For me, it’s awareness, awareness, awareness. Advocacy and normalizing this discussion in the broad light of day is our very first step, and I can offer three tangible tips that I personally take on.

One, listen to your intuition, seek help, advocate for yourself. Get this thing that bothered you a bit checked. And, you know, you always know best.

Second, create space in your communities to talk about those health challenges. I’m amazed how little we share and how magical the unlocks become when we are open and can encourage each other to take good care of ourselves, and even just share information on, like, symptoms and different approaches.

And finally, we’re all parts of influential organizations, whether we’re employed in it or we’re clients of, and lean in together with them—with, for example, your employers to advocate for women needs. It could be adding a nursing room or additional breaks. It could be a broader access to resources that support women health and well-being.

But, really, we start with a kind of micro change, and the more I reflect on it, the more each of us and each of the companies and organizations have a big role to play.
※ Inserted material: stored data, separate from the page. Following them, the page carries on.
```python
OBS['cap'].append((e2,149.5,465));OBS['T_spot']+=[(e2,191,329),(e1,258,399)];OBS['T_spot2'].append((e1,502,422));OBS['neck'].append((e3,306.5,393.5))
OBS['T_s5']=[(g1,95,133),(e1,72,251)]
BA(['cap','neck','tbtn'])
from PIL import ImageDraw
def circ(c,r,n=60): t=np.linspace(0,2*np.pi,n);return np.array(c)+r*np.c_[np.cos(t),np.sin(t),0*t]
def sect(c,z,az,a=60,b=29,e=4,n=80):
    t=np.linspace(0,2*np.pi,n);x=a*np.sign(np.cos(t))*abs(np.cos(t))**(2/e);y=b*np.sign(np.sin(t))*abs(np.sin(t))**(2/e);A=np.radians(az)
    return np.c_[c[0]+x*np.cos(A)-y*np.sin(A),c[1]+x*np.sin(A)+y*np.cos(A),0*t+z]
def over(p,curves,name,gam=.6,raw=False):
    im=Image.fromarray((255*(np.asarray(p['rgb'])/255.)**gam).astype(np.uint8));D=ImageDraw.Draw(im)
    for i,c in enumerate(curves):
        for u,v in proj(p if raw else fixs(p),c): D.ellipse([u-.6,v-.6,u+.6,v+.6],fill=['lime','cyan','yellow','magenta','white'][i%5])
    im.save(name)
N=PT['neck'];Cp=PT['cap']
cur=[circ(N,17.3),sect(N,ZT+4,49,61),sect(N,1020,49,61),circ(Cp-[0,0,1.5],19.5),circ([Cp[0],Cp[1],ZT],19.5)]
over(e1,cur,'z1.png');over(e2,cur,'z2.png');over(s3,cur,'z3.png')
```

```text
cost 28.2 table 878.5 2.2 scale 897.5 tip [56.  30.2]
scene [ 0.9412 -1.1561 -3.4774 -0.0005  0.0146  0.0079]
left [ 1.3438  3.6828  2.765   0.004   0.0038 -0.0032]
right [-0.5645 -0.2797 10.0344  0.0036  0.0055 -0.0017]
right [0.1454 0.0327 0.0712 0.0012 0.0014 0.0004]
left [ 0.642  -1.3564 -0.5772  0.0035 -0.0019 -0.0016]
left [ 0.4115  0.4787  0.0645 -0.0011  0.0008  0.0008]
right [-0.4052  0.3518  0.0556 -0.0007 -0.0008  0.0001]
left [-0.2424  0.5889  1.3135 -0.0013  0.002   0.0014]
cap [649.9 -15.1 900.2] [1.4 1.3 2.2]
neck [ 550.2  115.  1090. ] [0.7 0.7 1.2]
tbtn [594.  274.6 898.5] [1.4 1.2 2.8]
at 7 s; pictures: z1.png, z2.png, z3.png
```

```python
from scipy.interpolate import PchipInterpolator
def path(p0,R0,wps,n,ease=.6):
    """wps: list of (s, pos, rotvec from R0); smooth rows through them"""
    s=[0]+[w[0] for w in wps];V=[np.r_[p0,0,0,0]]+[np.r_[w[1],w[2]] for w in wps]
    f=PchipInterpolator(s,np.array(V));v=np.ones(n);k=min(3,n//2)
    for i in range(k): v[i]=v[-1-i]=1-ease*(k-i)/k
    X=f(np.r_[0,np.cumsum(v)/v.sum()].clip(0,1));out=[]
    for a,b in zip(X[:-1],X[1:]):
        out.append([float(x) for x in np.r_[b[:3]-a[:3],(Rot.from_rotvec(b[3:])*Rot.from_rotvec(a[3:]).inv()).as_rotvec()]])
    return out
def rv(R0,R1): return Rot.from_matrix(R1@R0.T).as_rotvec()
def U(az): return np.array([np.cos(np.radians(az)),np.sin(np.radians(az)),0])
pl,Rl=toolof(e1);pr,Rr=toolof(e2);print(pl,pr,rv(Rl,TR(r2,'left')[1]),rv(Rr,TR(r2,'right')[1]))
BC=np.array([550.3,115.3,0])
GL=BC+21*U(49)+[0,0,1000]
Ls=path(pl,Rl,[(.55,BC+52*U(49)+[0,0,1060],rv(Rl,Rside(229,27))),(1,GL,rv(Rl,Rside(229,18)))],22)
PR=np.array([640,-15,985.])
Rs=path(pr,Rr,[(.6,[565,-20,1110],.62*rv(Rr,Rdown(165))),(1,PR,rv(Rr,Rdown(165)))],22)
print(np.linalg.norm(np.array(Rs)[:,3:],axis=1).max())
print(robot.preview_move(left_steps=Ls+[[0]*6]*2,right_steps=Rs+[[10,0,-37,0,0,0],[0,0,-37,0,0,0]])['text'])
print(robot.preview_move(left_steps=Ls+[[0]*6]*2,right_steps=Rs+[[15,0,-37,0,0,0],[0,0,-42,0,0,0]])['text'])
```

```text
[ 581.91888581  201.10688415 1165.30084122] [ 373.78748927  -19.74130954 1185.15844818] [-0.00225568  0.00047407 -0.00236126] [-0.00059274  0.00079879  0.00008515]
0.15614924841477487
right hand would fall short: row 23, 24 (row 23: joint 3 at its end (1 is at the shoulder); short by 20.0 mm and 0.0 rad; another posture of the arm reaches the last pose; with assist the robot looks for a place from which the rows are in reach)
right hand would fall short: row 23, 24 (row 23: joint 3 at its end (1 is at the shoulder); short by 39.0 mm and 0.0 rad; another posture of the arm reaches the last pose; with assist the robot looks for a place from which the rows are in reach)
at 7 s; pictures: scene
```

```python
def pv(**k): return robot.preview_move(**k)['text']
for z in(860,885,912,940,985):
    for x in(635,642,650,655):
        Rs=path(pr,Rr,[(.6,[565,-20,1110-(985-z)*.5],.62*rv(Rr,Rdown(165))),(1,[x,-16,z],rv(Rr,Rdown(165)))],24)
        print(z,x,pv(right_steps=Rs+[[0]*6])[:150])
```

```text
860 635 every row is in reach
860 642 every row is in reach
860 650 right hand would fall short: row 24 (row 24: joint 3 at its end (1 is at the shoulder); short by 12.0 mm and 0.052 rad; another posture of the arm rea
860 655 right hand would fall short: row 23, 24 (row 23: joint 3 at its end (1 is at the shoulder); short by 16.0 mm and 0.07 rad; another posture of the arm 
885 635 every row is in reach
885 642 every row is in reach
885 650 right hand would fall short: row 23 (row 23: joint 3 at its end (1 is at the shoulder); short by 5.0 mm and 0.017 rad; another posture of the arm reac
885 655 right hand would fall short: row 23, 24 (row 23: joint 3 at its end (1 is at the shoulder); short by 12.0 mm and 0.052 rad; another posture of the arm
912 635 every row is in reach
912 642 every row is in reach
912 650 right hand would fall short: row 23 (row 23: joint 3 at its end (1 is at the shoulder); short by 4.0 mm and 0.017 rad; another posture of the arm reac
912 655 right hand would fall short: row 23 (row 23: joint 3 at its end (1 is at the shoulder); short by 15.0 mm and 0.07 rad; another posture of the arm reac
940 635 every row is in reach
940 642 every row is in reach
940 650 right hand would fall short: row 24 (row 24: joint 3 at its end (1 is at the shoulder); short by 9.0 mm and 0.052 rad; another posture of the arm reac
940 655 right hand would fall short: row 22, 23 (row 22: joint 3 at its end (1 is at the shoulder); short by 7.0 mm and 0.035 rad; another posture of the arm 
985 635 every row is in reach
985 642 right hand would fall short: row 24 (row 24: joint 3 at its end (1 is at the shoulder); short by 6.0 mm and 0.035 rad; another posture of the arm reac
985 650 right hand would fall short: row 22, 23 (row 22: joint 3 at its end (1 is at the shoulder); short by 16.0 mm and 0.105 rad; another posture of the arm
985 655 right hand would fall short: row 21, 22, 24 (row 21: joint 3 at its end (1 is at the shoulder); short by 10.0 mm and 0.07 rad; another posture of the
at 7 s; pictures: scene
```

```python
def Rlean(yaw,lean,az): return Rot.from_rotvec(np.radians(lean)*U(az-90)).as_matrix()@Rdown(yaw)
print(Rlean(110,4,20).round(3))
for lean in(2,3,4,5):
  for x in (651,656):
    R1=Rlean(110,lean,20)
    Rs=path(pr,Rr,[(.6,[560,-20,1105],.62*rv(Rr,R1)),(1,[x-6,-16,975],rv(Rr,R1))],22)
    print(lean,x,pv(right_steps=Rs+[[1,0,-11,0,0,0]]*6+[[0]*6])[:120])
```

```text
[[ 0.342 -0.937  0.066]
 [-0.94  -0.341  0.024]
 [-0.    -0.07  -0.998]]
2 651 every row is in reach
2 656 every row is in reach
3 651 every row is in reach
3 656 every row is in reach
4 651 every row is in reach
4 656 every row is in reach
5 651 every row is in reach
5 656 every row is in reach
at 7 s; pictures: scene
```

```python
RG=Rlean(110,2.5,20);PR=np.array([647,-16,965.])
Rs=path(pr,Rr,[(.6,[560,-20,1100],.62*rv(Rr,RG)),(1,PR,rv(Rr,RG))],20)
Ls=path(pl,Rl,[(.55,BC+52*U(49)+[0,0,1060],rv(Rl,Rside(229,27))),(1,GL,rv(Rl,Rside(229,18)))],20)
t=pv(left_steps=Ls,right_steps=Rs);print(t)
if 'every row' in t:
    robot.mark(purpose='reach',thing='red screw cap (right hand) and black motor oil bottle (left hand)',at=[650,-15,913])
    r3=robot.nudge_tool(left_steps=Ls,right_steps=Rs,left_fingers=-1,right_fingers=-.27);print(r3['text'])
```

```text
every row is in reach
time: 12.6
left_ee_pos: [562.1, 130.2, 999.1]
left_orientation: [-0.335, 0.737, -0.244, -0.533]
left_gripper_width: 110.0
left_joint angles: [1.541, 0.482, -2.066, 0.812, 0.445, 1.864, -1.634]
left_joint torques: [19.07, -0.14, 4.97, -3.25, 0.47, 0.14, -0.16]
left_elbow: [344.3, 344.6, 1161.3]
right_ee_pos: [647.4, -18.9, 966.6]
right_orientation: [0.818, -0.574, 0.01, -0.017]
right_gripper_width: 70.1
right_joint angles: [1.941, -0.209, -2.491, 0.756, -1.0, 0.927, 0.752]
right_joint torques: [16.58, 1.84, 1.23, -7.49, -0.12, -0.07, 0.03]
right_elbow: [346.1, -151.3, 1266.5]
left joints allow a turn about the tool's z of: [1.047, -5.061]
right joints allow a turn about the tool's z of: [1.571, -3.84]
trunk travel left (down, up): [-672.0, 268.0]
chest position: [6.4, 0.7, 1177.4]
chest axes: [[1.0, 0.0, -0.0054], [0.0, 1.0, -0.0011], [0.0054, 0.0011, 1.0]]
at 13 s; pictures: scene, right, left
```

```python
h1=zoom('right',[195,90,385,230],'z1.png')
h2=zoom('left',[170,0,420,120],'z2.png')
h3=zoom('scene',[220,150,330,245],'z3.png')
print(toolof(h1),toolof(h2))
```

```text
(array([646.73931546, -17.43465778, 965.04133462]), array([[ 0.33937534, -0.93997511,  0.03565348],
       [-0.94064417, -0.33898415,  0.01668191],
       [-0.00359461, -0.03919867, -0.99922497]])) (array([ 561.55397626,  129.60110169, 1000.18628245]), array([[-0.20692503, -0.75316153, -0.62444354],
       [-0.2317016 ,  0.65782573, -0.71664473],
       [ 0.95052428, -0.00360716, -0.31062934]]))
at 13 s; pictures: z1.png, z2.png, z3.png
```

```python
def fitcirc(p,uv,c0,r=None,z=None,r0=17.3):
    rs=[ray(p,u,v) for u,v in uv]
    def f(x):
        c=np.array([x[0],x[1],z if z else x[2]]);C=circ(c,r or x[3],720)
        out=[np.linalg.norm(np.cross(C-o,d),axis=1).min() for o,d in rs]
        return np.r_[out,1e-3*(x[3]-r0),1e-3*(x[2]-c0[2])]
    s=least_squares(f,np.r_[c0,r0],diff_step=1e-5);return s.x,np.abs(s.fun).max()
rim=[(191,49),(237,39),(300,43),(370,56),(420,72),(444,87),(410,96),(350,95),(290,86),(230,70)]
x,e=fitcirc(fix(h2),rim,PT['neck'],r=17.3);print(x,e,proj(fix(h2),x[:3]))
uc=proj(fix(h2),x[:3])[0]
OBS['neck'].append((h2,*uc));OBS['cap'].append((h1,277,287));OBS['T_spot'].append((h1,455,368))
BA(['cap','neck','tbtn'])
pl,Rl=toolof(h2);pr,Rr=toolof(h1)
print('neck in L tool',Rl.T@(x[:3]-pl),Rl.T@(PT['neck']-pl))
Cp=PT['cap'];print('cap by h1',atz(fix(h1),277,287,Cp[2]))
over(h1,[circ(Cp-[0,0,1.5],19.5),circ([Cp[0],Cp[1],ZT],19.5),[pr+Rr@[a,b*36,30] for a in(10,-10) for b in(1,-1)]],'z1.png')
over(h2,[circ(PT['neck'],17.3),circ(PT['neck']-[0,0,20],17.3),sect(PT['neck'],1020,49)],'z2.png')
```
And if I just step back and kind of take my pulse. After we published the report and I had many of those conversations, I find myself simultaneously outraged and encouraged. And I truly believe we have a once in a generation opportunity to bring justice and equity to women’s health and just imagine all the incredible, wonderful things that women will do with all the years that they can be now healthy.

00:13:16 Andrea

Alright, now what? Check out McKinsey Health Institute’s report, “Closing the women’s health gap: A $1 trillion opportunity to improve lives and economies” on mckinsey.com.

Again, this is our last episode of Alright, Now What? for a few months. We’re taking a summer break and will start again in the fall with more great topics and guests. Thank you so much for your listenership and support.